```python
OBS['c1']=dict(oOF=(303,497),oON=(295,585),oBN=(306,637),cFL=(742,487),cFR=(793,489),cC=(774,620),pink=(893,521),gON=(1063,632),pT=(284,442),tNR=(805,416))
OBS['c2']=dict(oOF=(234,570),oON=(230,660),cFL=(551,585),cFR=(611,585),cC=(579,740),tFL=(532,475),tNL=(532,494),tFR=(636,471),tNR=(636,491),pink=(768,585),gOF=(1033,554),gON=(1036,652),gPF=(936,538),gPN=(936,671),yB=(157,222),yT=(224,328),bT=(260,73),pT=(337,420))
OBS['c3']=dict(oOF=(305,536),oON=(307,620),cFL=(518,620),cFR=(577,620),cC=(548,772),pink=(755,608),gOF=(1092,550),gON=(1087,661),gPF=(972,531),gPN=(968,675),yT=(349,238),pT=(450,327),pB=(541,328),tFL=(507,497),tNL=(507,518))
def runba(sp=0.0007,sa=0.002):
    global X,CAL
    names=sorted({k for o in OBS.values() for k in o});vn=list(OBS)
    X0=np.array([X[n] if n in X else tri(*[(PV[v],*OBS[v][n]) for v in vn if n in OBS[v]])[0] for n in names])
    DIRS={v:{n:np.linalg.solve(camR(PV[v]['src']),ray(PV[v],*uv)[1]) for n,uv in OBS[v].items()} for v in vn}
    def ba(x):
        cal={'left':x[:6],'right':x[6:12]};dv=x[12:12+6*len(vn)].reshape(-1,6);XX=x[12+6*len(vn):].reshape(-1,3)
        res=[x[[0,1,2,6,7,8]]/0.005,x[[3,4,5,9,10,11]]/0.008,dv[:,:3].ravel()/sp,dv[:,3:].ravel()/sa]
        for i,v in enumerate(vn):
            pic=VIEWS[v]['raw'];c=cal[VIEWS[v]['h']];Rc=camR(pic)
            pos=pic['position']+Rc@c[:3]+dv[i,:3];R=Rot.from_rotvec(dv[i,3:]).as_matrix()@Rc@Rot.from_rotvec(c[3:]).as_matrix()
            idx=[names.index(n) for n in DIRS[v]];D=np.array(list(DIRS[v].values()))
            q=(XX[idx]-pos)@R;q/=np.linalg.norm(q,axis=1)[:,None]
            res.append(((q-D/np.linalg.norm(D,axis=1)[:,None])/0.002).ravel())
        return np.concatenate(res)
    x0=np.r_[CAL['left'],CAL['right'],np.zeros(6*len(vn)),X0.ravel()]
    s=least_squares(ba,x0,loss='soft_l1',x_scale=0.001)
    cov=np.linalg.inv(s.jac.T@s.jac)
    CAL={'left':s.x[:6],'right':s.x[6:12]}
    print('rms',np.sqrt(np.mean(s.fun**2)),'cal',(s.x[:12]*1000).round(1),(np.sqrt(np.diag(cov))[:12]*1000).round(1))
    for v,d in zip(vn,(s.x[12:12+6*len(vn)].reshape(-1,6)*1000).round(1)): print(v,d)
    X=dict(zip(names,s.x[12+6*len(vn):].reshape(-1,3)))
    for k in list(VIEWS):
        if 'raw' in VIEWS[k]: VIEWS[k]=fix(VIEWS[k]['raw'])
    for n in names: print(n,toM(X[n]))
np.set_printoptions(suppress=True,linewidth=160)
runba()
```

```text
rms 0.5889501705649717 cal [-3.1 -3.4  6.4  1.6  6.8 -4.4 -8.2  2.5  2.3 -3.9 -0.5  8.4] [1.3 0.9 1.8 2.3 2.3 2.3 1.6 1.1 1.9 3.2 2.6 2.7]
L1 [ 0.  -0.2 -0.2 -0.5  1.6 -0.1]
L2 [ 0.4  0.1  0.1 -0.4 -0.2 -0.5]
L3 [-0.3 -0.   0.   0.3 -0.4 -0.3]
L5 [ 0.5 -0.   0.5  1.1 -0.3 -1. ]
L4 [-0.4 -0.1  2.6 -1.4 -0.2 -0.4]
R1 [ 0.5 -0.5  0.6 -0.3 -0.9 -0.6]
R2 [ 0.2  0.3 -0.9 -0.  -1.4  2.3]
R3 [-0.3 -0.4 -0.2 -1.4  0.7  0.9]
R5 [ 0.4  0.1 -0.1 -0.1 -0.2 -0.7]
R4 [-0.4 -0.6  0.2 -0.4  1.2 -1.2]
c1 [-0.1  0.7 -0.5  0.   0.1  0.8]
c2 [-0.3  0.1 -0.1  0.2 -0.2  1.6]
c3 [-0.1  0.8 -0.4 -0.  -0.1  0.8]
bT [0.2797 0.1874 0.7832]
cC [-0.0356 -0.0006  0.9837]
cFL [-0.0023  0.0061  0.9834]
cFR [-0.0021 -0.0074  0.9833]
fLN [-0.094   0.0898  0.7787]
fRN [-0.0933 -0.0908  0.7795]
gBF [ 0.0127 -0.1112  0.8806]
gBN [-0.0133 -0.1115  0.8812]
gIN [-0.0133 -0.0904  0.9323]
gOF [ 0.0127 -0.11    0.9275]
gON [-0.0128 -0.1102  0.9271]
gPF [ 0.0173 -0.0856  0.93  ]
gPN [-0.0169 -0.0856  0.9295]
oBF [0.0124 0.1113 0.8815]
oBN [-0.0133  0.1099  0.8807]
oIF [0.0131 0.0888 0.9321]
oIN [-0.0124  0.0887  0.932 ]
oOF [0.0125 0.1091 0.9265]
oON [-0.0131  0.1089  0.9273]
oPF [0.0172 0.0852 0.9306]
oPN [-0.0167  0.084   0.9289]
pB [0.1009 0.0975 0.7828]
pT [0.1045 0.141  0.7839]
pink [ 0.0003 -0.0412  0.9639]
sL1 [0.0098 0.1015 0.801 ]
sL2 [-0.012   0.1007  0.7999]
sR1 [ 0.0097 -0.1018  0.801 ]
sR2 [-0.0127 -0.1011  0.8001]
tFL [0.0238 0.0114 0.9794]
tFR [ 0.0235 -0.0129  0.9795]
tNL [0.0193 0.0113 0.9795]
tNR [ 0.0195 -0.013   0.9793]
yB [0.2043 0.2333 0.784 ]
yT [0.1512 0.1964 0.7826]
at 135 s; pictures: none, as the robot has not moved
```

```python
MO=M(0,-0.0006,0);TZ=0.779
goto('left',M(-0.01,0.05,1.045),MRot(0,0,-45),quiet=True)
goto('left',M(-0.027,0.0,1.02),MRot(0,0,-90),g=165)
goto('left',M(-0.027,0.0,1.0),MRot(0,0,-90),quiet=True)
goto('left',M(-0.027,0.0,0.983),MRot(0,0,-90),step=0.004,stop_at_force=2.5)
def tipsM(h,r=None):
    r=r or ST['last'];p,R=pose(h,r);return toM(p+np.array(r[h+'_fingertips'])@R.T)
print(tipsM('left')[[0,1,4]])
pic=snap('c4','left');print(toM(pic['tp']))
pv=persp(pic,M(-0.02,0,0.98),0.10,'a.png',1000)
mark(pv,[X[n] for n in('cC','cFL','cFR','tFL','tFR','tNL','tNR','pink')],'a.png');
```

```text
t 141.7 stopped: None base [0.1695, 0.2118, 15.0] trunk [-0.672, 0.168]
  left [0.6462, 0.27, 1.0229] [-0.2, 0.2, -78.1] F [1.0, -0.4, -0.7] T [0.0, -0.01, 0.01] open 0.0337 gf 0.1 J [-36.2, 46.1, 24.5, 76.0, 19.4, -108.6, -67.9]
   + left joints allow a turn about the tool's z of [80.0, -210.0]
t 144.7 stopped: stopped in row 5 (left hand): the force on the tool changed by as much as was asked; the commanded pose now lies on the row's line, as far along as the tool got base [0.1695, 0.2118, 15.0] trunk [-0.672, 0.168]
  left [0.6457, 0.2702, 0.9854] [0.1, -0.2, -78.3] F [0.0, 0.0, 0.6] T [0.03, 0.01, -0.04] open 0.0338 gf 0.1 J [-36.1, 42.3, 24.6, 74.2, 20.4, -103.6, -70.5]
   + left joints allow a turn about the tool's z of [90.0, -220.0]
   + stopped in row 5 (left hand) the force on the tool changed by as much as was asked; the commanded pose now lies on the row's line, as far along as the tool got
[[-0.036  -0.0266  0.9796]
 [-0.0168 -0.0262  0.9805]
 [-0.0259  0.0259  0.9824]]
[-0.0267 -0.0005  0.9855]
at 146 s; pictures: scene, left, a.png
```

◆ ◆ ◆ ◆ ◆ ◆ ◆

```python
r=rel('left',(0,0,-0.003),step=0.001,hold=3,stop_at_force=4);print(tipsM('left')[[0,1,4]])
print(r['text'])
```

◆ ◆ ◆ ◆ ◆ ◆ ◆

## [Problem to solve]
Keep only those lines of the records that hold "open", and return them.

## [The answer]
  left [0.6462, 0.27, 1.0229] [-0.2, 0.2, -78.1] F [1.0, -0.4, -0.7] T [0.0, -0.01, 0.01] open 0.0337 gf 0.1 J [-36.2, 46.1, 24.5, 76.0, 19.4, -108.6, -67.9]
  left [0.6457, 0.2702, 0.9854] [0.1, -0.2, -78.3] F [0.0, 0.0, 0.6] T [0.03, 0.01, -0.04] open 0.0338 gf 0.1 J [-36.1, 42.3, 24.6, 74.2, 20.4, -103.6, -70.5]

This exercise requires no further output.